The extracellular Ero1α/PDI electron transport system regulates platelet function by increasing glutathione reduction potential
Lu Wang,
Xi Wang,
Xiying Lv,
Qiushuo Jin,
Hongcai Shang,
Chih-chen Wang,
Lei Wang
Affiliations
Lu Wang
National Laboratory of Biomacromolecules, CAS Center for Excellence in Biomacromolecules, Institute of Biophysics, Chinese Academy of Sciences, Beijing, 100101, China; Corresponding author.
Xi Wang
National Laboratory of Biomacromolecules, CAS Center for Excellence in Biomacromolecules, Institute of Biophysics, Chinese Academy of Sciences, Beijing, 100101, China
Xiying Lv
Key Laboratory of Chinese Internal Medicine of Ministry of Education and Beijing, Dongzhimen Hospital, Beijing University of Chinese Medicine, Beijing, 100700, China
Qiushuo Jin
Key Laboratory of Chinese Internal Medicine of Ministry of Education and Beijing, Dongzhimen Hospital, Beijing University of Chinese Medicine, Beijing, 100700, China
Hongcai Shang
Key Laboratory of Chinese Internal Medicine of Ministry of Education and Beijing, Dongzhimen Hospital, Beijing University of Chinese Medicine, Beijing, 100700, China
Chih-chen Wang
National Laboratory of Biomacromolecules, CAS Center for Excellence in Biomacromolecules, Institute of Biophysics, Chinese Academy of Sciences, Beijing, 100101, China; College of Life Sciences, University of Chinese Academy of Sciences, Beijing, 100049, China
Lei Wang
National Laboratory of Biomacromolecules, CAS Center for Excellence in Biomacromolecules, Institute of Biophysics, Chinese Academy of Sciences, Beijing, 100101, China; College of Life Sciences, University of Chinese Academy of Sciences, Beijing, 100049, China; Corresponding author. National Laboratory of Biomacromolecules, CAS Center for Excellence in Biomacromolecules, Institute of Biophysics, Chinese Academy of Sciences, Beijing, 100101, China.

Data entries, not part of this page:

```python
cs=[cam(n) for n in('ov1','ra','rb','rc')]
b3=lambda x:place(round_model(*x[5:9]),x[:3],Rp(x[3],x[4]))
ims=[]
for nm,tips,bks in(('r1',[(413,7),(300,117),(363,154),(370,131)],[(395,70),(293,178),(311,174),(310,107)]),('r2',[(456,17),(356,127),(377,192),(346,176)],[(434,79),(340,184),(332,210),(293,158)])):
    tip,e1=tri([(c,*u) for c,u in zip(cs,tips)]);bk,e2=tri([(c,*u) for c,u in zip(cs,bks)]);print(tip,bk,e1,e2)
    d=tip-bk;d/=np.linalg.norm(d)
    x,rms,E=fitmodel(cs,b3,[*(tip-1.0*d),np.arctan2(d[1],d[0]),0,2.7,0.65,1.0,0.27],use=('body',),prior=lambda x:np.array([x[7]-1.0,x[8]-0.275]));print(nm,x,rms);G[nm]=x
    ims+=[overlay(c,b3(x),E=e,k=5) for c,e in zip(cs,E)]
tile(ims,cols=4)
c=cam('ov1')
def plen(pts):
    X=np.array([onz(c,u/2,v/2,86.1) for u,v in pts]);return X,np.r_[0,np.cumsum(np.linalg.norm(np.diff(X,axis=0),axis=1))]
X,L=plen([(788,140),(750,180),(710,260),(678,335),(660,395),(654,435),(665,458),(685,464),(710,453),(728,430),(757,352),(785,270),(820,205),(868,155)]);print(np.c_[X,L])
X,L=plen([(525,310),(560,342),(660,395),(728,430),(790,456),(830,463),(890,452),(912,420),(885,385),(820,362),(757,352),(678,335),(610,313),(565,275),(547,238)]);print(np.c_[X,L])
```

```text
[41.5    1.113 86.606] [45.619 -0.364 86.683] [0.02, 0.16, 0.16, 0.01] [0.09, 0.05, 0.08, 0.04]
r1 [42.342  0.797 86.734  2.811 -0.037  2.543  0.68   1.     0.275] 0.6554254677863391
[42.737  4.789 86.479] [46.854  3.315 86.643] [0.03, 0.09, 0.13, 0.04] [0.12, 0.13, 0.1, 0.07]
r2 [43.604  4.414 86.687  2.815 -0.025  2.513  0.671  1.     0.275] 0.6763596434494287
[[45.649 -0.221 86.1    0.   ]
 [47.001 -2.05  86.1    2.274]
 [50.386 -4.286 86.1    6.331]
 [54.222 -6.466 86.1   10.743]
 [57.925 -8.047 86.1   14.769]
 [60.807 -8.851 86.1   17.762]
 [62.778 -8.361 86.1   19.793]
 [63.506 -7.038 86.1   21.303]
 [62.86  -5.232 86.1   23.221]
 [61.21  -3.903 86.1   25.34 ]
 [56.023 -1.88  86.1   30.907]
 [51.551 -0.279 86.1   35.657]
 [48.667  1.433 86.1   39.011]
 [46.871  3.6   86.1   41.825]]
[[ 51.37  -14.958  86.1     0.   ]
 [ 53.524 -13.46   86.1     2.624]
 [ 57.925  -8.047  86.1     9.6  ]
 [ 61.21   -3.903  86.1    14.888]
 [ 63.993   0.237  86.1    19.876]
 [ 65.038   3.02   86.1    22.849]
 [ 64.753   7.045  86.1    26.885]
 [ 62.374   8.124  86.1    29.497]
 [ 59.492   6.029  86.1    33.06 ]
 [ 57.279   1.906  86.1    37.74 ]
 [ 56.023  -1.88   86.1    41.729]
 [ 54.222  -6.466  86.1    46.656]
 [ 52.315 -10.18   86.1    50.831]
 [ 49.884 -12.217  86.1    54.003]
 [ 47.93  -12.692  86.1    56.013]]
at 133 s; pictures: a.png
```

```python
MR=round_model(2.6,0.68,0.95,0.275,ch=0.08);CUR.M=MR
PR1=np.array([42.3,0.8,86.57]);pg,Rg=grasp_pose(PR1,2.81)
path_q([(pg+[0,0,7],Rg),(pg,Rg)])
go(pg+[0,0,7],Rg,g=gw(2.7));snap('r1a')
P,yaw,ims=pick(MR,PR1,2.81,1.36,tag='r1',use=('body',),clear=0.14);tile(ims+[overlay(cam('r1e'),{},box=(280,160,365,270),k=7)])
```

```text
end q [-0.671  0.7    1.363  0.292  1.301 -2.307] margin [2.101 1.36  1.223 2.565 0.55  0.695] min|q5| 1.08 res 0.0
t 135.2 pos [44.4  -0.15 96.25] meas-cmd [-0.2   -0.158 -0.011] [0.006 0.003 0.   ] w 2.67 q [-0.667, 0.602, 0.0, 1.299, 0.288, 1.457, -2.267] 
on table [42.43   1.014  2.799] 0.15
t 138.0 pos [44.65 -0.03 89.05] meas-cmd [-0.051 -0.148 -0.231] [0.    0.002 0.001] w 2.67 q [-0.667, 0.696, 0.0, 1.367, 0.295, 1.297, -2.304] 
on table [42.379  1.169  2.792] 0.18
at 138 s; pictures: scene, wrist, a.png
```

Protein disulfide isomerase (PDI), an oxidoreductase, possesses two vicinal cysteines in the -Cys-Gly-His-Cys-motif that either form a disulfide bridge (S–S) or exist in a sulfhydryl form (-SH), forming oxidized or reduced PDI, respectively. PDI has been proven to be critical for platelet aggregation, thrombosis, and hemostasis, and PDI inhibition is being evaluated as a novel antithrombotic strategy. The redox states of functional PDI during the regulation of platelet aggregation, however, remain to be elucidated. Endoplasmic reticulum (ER) oxidoreductin-1α (Ero1α) and PDI constitute the pivotal oxidative folding pathway in the ER and play an important role in ER redox homeostasis. Whether Ero1α and PDI constitute an extracellular electron transport pathway to mediate platelet aggregation is an open question. Here, we found that oxidized but not reduced PDI promotes platelet aggregation. On the platelet surface, Ero1α constitutively oxidizes PDI and further regulates platelet aggregation in a glutathione-dependent manner. The Ero1α/PDI system oxidizes reduced glutathione (GSH) and establishes a reduction potential optimal for platelet aggregation. Therefore, platelet aggregation is mediated by the Ero1α-PDI-GSH electron transport system on the platelet surface. We further showed that targeting the functional interplay between PDI and Ero1α by small molecule inhibitors may be a novel strategy for antithrombotic therapy.